Of tolerance, truth, love, and cake

In all the news reporting about controversies involving homosexuals, you know what I’ve never heard nor read? A gay rights advocate expressing and encouraging tolerance for those who respectfully oppose homosexuality on biblical grounds. Have you? I would be interested to read about it and share it with others if you have.

Instead what I always see are accusations of hate and bigotry and demands of compliance with their views of fairness and morality. They preach tolerance as the highest good, yet fail to practice it even as it’s properly understood when dealing with those who disagree with them, and define it much more broadly when applying it to their opposition. Those who think differently about homosexuality are not simply to allow them their views but go along with their demands.

The Chick-fil-A brouhaha is a case in point, and more recently the owner of a Colorado bakery was the target of gay activists for his refusal to sell a wedding cake to a gay couple. His reason? “I’m just going to do the best I can do to honor Jesus Christ.”

Did the couple simply go elsewhere for their cake? Of course not, because they refuse to tolerate the differing beliefs of others, but expect others to not only respect their views but support them. Instead, an online petition was started on their behalf demanding the bakery owner change his policy and his shop was picketed. And they got themselves on the news talking about how hurtful and offensive it was to run into someone whose understanding of tolerance was different than theirs.

I confess, this kind of thing galls me like little else does. Their homosexual behavior doesn’t rile me up; their insistence that I condone it does. But as a follower of Jesus Christ myself, I know I need to love them anyway. It’s hard to love someone that hates you, and that’s what I feel coming from gay activists, though they promote themselves as the advocates of love.

I also need to remind myself of where they’re coming from. For most homosexuals and their defenders, this is simply an issue of civil rights, a cut-and-dried, no-brainer issue seen on the backdrop of a secular society. We just want to love each other and have exactly the same rights as heterosexual couples.

But secular society or not, for believers, our backdrop will always be an eternal one, with God at the center. He is the one we must obey. And He says homosexuality is a sin and should not be condoned.

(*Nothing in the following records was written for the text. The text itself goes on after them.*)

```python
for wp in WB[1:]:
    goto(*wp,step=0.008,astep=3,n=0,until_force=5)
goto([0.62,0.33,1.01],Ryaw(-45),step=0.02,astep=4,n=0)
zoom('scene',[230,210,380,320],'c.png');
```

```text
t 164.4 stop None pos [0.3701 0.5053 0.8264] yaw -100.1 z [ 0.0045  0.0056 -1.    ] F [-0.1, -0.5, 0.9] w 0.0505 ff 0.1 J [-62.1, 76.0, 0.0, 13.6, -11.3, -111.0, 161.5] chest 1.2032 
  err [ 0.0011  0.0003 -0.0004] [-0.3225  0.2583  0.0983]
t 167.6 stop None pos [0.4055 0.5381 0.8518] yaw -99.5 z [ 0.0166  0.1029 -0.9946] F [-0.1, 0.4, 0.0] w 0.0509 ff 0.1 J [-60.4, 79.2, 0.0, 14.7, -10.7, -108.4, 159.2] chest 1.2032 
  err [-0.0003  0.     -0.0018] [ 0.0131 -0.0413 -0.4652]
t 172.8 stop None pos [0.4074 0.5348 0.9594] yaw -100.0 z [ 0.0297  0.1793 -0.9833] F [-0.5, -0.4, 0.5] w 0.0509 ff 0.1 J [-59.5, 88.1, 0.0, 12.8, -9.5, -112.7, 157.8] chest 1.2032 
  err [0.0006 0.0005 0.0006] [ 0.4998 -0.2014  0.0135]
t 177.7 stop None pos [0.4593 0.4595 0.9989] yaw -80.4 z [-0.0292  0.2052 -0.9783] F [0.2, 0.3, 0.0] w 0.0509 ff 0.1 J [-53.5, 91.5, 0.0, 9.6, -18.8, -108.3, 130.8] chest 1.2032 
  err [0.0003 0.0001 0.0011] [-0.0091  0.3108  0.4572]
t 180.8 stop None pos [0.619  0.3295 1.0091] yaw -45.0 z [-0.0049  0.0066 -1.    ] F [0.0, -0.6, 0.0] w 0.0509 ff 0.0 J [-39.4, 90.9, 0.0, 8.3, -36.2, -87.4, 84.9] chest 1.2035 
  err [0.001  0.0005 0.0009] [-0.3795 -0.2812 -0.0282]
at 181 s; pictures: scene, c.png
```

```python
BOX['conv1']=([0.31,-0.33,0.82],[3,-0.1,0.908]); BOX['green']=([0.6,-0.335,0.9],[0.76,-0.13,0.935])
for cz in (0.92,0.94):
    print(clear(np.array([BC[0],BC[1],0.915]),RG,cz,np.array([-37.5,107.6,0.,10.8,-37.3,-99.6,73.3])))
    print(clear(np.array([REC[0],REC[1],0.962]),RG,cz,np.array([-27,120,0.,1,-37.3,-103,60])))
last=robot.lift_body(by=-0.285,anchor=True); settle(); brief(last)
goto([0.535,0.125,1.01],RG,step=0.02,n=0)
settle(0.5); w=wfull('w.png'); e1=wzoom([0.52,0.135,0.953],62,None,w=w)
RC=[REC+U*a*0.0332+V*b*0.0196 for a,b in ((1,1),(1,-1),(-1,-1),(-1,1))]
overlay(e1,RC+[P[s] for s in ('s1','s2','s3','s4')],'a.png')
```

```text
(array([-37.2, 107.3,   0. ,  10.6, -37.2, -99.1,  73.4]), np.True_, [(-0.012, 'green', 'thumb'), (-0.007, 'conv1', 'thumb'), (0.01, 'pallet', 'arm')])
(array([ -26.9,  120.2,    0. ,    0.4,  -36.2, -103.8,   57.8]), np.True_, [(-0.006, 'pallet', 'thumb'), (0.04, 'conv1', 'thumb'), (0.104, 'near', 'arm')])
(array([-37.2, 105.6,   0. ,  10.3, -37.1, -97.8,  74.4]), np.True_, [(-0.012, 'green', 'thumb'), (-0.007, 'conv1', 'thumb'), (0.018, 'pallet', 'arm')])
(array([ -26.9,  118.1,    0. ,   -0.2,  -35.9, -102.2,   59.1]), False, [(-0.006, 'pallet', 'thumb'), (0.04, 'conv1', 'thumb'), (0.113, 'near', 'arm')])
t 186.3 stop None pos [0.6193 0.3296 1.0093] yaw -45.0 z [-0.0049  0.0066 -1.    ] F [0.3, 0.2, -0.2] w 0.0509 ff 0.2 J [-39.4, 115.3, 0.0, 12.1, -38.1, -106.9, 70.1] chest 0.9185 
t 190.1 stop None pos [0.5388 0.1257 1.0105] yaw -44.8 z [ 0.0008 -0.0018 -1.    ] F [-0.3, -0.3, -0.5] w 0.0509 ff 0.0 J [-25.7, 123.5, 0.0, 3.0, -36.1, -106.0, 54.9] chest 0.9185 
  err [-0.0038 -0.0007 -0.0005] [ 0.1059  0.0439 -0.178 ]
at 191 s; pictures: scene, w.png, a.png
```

So is this cake shop owner hateful and bigoted because he declined to make a rainbow wedding cake for a gay couple? Picture this: a responsible teenage boy is given permission by his parents to host a party in their home. Much food and soda is supplied by the parents, with instructions to make sure no one gets into the liquor cabinet. A couple of young guests, however, ask to help themselves to some vodka. When the son refuses to allow them, explaining that he can’t without disobeying his parents, they deride him for his hatefulness and bigotry because he won’t let them do what they want. Sound familiar?

These attacks by gay rights advocates on Christians who are simply trying to follow their conscience and obey God are serious First Amendment issues of freedom of religion and speech. And they are only going to increase unless enough believers and fair-minded humanists take the time to speak the truth in love. Both truth and love are required. It’s a package deal. Stand up for the truth of my right to deny you my services if in doing so I would be supporting what I believe is sin, but do it in love, respecting you as an individual created in God’s image.

There’s a lot of truth and pseudo-truth being exchanged, but not enough love. From neither side. I am as guilty as the next person of not consistently bathing everything I think and say in love. But at least I’m trying. Are they? Are you?